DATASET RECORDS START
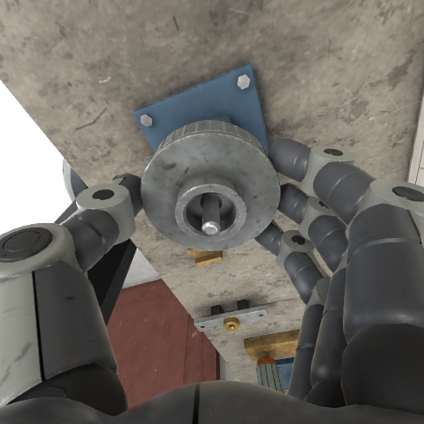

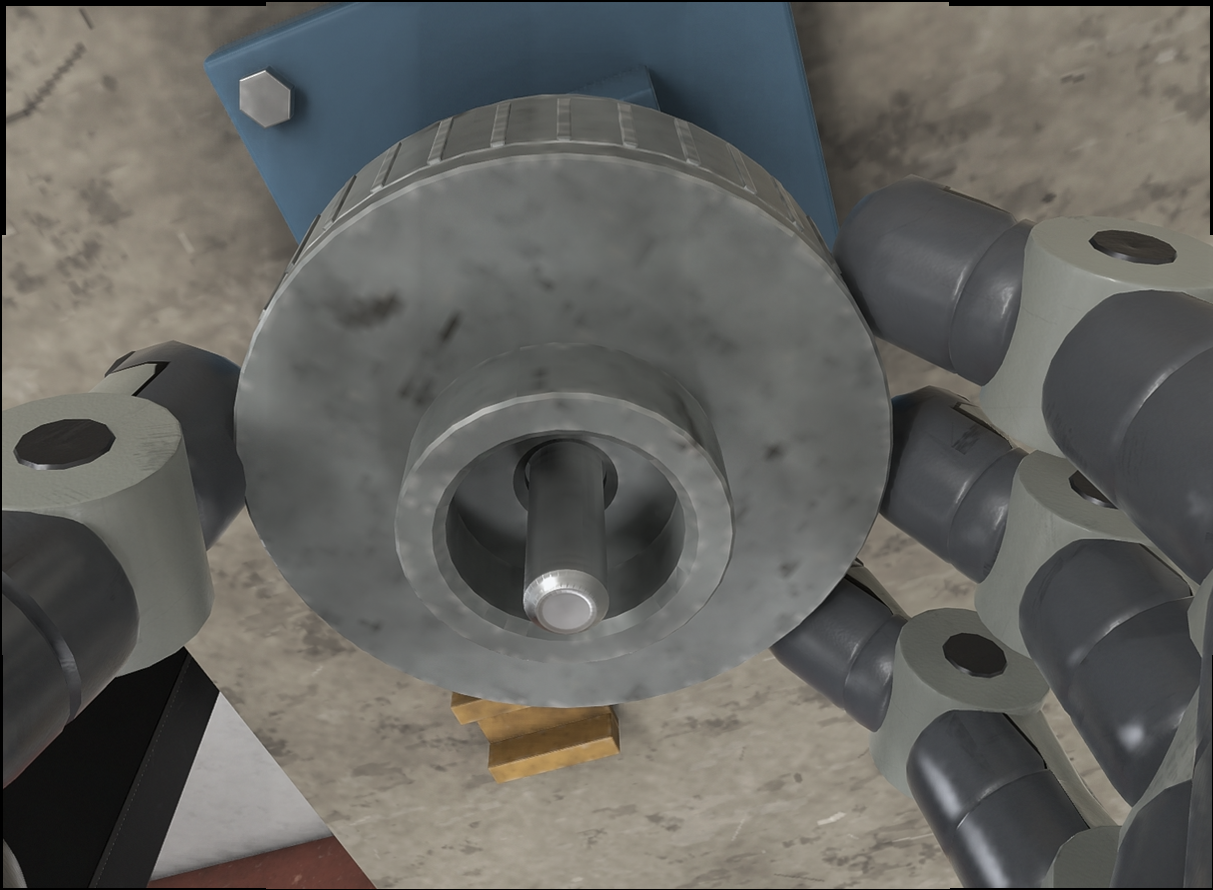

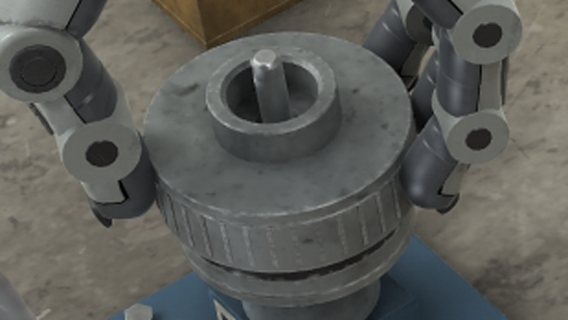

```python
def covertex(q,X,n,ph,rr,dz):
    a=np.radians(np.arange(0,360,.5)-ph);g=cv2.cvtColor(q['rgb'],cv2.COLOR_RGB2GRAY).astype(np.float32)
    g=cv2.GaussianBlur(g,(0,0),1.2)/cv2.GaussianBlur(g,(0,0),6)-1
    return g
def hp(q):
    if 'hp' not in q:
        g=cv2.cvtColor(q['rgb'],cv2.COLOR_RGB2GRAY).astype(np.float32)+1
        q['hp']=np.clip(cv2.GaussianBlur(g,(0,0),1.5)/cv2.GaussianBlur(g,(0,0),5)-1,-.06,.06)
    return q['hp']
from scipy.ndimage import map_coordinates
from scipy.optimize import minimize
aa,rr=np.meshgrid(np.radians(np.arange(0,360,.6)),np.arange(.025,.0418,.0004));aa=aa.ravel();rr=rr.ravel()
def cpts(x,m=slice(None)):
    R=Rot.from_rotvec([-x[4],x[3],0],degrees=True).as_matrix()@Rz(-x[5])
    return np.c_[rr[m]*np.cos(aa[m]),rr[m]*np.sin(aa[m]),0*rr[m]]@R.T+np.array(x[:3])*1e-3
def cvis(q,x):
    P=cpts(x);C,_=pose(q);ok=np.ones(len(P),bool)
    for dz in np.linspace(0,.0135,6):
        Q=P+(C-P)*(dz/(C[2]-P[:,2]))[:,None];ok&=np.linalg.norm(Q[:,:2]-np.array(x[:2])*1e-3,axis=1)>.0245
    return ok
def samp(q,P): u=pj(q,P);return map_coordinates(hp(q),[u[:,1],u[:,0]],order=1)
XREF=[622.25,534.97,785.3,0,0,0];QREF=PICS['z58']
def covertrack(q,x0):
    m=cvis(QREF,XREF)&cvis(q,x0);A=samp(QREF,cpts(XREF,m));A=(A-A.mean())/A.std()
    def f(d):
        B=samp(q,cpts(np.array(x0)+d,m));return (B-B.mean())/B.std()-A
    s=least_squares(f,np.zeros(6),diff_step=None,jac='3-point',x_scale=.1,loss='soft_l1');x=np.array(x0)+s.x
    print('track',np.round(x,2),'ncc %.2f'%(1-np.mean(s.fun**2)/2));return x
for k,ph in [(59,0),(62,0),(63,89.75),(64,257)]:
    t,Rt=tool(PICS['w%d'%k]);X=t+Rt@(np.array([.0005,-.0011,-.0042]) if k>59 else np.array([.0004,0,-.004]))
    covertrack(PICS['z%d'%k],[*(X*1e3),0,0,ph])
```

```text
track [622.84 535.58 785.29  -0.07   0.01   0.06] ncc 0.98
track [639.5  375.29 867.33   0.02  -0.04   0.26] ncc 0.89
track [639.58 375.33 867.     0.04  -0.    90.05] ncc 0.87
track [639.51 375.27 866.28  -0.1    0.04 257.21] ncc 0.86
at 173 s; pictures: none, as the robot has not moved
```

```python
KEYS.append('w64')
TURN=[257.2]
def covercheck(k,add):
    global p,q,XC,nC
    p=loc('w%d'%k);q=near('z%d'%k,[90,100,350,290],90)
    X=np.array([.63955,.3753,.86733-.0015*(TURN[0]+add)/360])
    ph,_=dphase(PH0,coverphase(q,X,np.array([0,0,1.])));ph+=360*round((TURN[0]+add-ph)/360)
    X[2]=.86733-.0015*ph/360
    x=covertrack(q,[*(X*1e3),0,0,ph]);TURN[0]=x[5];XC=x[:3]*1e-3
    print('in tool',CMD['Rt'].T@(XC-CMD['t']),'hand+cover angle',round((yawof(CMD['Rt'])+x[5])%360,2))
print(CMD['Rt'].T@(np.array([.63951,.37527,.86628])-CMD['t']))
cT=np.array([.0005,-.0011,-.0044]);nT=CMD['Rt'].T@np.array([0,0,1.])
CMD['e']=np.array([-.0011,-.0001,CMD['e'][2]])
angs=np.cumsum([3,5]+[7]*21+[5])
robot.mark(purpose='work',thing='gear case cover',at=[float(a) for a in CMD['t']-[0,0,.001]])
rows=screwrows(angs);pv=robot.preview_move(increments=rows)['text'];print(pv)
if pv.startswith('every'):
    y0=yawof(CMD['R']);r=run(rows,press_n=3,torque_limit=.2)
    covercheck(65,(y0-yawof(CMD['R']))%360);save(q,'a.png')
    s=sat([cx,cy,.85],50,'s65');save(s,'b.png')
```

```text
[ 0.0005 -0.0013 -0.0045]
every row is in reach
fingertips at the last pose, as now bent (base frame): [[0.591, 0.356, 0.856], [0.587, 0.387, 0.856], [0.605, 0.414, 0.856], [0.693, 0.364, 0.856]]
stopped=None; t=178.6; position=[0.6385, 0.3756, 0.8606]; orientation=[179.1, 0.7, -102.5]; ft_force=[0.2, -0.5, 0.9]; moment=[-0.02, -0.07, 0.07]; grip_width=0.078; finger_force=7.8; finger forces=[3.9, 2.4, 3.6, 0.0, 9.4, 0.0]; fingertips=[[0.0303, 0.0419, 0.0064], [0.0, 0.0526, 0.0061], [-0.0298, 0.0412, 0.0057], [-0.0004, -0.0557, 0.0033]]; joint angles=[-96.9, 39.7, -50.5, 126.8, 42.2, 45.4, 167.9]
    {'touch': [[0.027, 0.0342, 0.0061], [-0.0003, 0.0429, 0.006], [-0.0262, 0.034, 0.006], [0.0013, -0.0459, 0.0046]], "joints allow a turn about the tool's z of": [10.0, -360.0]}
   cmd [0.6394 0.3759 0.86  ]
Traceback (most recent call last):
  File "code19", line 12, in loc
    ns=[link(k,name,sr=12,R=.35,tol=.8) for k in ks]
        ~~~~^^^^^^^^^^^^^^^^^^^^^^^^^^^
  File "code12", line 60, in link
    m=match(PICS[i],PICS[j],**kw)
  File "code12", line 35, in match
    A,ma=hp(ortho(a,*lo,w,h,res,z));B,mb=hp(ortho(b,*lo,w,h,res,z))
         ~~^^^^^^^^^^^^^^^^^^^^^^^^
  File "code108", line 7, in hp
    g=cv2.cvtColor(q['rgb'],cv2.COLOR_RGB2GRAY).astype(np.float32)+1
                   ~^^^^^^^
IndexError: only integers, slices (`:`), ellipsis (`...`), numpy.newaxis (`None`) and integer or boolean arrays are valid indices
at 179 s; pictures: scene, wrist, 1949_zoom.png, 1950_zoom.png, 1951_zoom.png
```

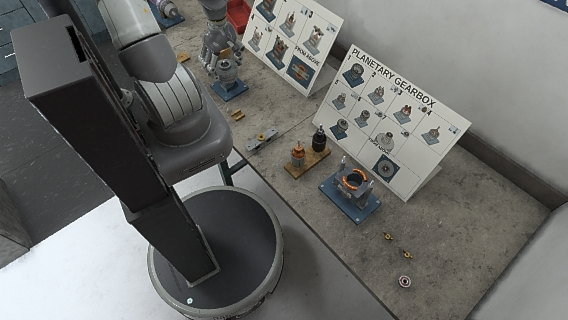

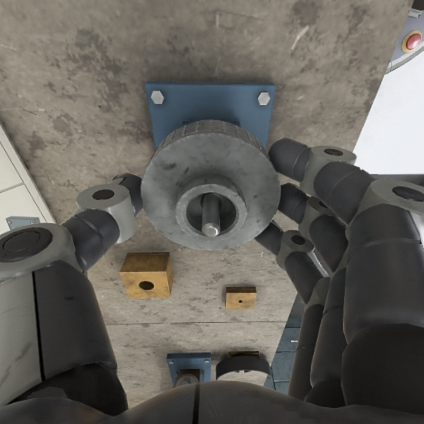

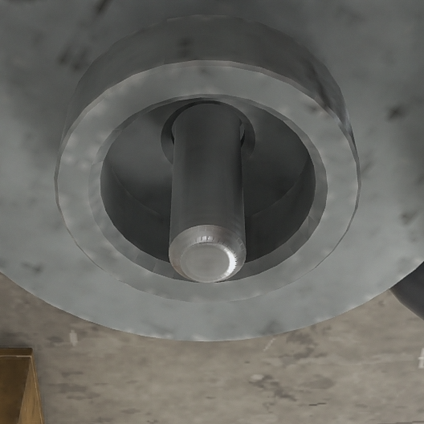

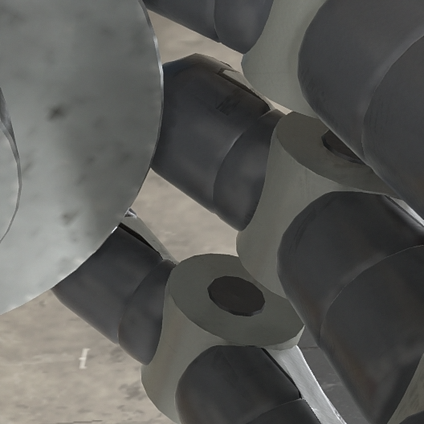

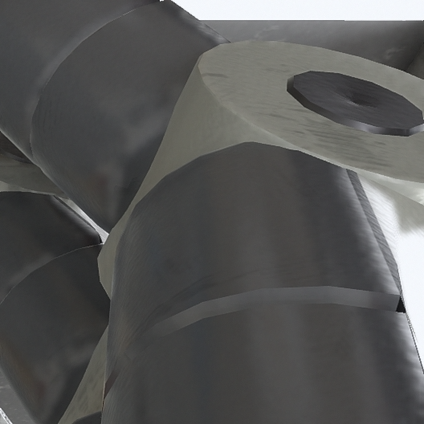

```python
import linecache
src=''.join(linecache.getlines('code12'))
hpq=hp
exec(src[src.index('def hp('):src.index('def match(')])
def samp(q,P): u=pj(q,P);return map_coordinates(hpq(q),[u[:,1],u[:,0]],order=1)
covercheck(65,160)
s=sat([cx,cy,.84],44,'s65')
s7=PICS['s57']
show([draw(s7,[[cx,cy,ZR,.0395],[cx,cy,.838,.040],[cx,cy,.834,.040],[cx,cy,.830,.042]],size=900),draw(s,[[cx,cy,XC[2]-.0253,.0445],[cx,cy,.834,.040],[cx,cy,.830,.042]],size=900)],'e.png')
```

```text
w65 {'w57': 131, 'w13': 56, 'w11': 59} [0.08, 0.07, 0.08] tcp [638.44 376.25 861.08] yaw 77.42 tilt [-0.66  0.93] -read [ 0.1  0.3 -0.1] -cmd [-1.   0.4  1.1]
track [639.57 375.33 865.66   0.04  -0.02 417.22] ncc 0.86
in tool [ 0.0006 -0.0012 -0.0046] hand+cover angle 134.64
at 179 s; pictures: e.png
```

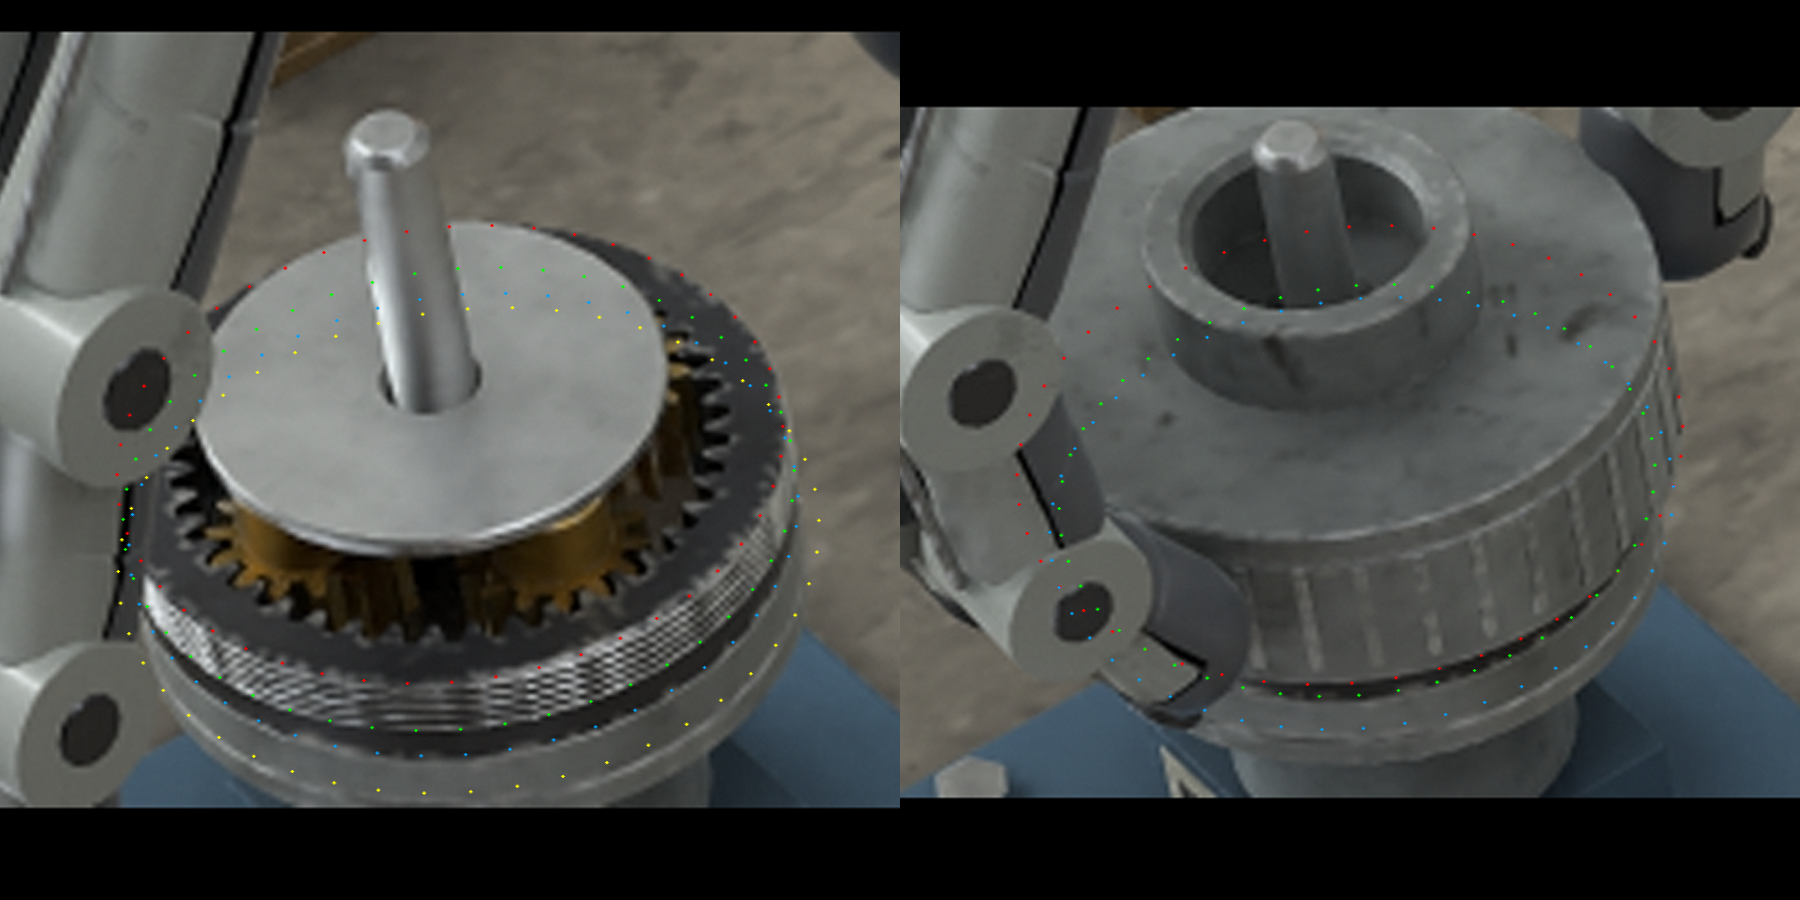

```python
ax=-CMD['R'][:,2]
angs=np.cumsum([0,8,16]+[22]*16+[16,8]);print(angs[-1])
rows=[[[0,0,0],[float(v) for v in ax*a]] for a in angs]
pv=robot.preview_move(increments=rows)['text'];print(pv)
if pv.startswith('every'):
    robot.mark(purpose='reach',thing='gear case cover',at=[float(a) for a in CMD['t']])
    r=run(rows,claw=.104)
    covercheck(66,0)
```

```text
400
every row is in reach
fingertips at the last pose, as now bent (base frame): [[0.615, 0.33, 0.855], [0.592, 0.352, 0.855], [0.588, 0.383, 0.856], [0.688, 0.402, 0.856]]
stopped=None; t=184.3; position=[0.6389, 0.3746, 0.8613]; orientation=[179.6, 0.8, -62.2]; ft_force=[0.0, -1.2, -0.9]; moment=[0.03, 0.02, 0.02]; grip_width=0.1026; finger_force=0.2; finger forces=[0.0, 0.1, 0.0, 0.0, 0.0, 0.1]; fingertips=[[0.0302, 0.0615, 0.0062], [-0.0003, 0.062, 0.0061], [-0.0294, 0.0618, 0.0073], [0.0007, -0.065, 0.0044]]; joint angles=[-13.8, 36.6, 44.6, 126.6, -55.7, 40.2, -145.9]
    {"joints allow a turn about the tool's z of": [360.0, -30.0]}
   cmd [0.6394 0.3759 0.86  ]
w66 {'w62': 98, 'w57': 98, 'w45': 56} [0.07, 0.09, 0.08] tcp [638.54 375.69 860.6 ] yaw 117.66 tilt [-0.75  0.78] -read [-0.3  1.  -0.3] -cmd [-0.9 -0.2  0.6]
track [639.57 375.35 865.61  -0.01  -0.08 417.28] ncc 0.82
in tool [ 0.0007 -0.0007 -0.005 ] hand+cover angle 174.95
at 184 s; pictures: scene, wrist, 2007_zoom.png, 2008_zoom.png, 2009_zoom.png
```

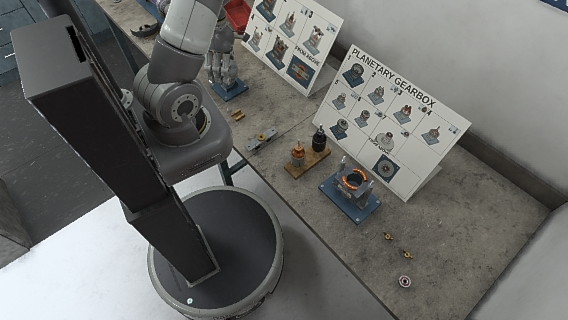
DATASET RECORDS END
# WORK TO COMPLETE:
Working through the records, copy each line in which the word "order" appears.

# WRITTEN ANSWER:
def samp(q,P): u=pj(q,P);return map_coordinates(hp(q),[u[:,1],u[:,0]],order=1)
def samp(q,P): u=pj(q,P);return map_coordinates(hpq(q),[u[:,1],u[:,0]],order=1)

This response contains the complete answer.